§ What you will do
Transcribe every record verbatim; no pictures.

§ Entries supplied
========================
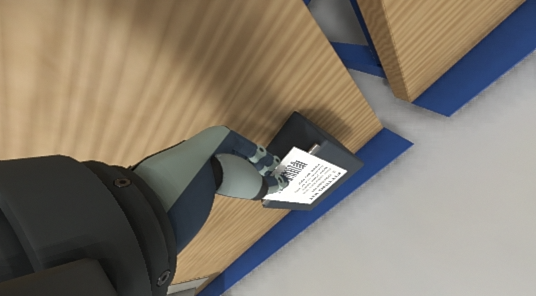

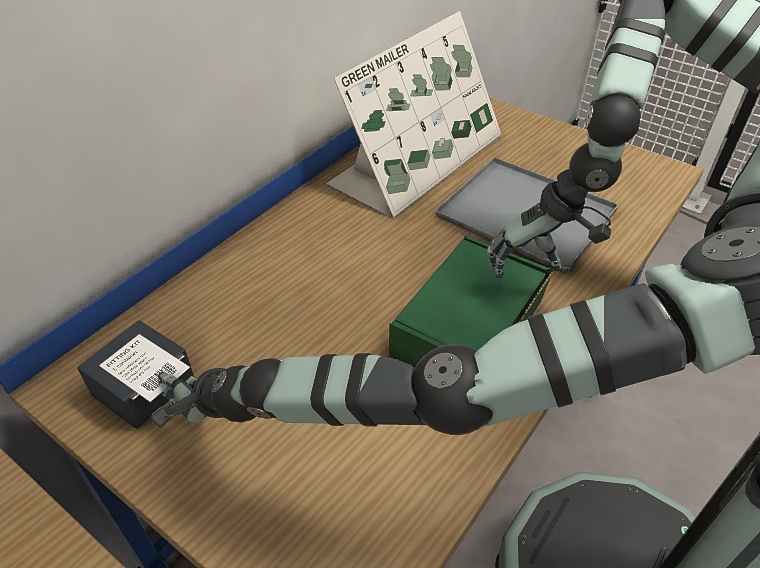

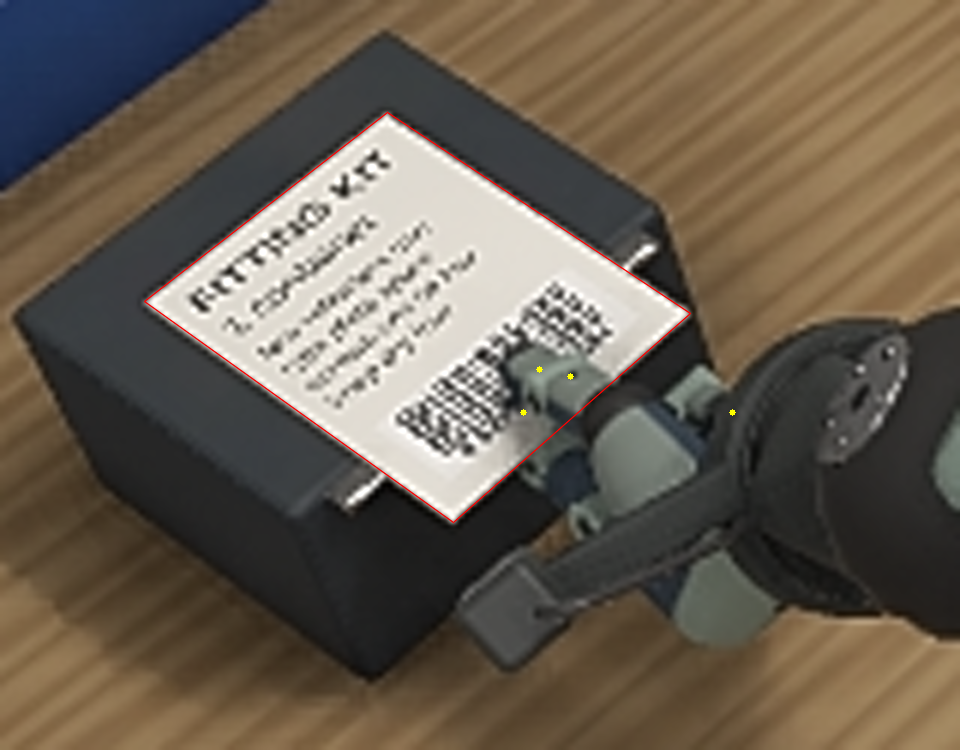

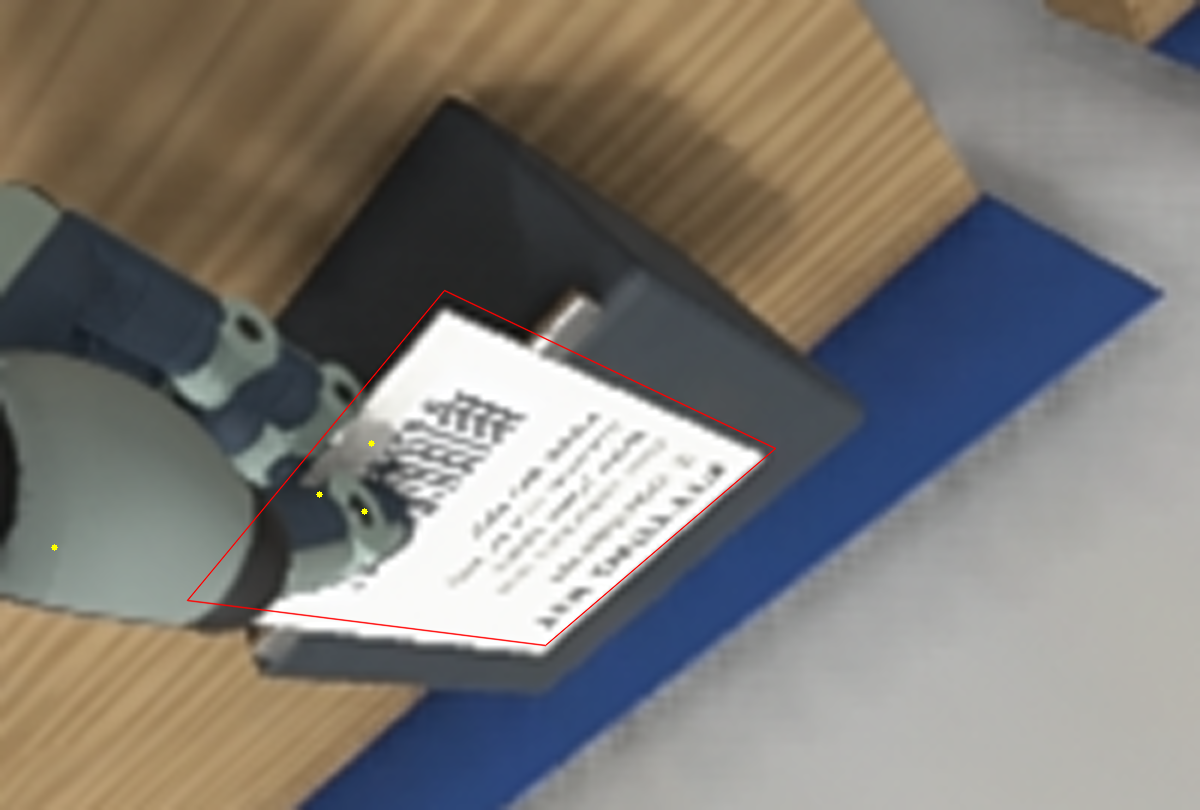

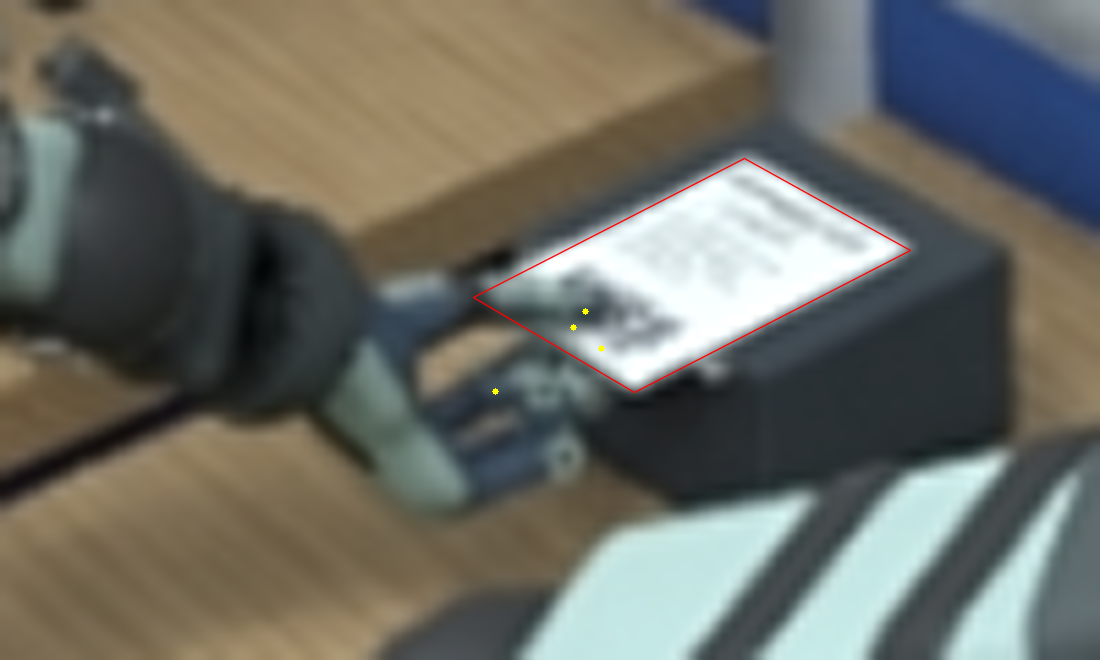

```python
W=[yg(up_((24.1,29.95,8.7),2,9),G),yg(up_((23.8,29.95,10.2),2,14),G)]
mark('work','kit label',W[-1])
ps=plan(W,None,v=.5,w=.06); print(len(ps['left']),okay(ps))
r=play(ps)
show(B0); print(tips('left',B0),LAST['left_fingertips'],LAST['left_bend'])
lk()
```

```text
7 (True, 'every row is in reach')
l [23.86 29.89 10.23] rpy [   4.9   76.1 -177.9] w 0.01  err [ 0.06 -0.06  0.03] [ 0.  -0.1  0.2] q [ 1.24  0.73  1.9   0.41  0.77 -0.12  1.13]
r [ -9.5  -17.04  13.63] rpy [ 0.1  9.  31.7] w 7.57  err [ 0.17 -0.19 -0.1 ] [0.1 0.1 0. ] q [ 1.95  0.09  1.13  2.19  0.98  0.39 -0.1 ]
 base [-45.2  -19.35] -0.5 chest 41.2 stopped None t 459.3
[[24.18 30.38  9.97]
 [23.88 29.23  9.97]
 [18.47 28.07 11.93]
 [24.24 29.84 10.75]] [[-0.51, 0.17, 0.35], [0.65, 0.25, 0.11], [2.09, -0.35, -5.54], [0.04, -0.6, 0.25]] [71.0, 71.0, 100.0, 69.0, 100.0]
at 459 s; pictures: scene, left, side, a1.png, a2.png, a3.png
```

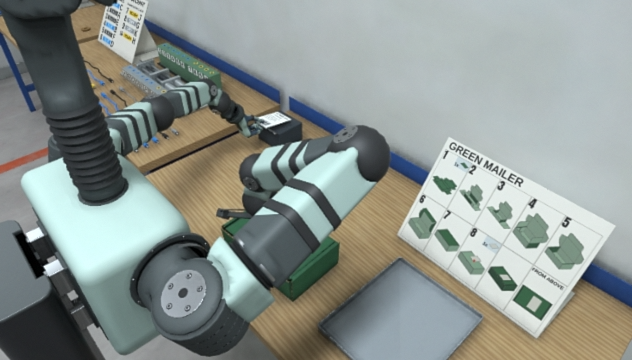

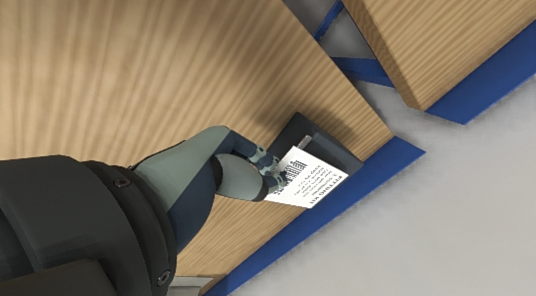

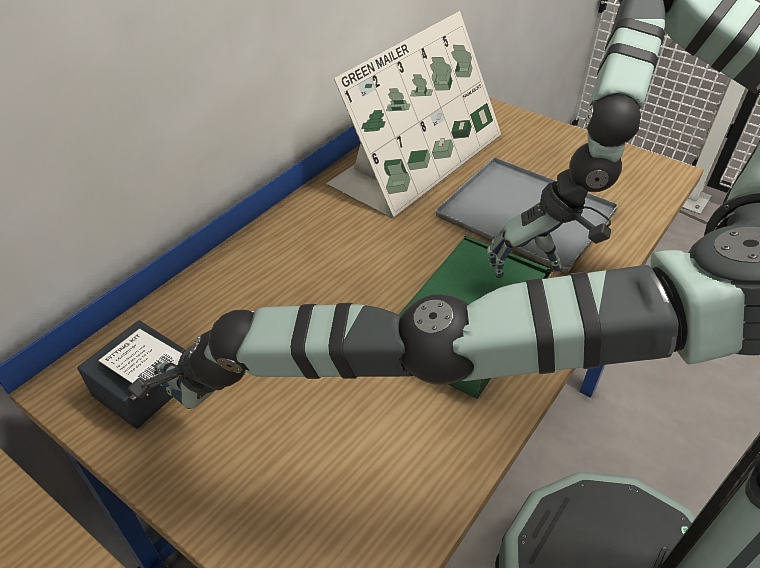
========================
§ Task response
```python
W=[yg(up_((24.1,29.95,8.7),2,9),G),yg(up_((23.8,29.95,10.2),2,14),G)]
mark('work','kit label',W[-1])
ps=plan(W,None,v=.5,w=.06); print(len(ps['left']),okay(ps))
r=play(ps)
show(B0); print(tips('left',B0),LAST['left_fingertips'],LAST['left_bend'])
lk()
```

```text
7 (True, 'every row is in reach')
l [23.86 29.89 10.23] rpy [   4.9   76.1 -177.9] w 0.01  err [ 0.06 -0.06  0.03] [ 0.  -0.1  0.2] q [ 1.24  0.73  1.9   0.41  0.77 -0.12  1.13]
r [ -9.5  -17.04  13.63] rpy [ 0.1  9.  31.7] w 7.57  err [ 0.17 -0.19 -0.1 ] [0.1 0.1 0. ] q [ 1.95  0.09  1.13  2.19  0.98  0.39 -0.1 ]
 base [-45.2  -19.35] -0.5 chest 41.2 stopped None t 459.3
[[24.18 30.38  9.97]
 [23.88 29.23  9.97]
 [18.47 28.07 11.93]
 [24.24 29.84 10.75]] [[-0.51, 0.17, 0.35], [0.65, 0.25, 0.11], [2.09, -0.35, -5.54], [0.04, -0.6, 0.25]] [71.0, 71.0, 100.0, 69.0, 100.0]
at 459 s; pictures: scene, left, side, a1.png, a2.png, a3.png
```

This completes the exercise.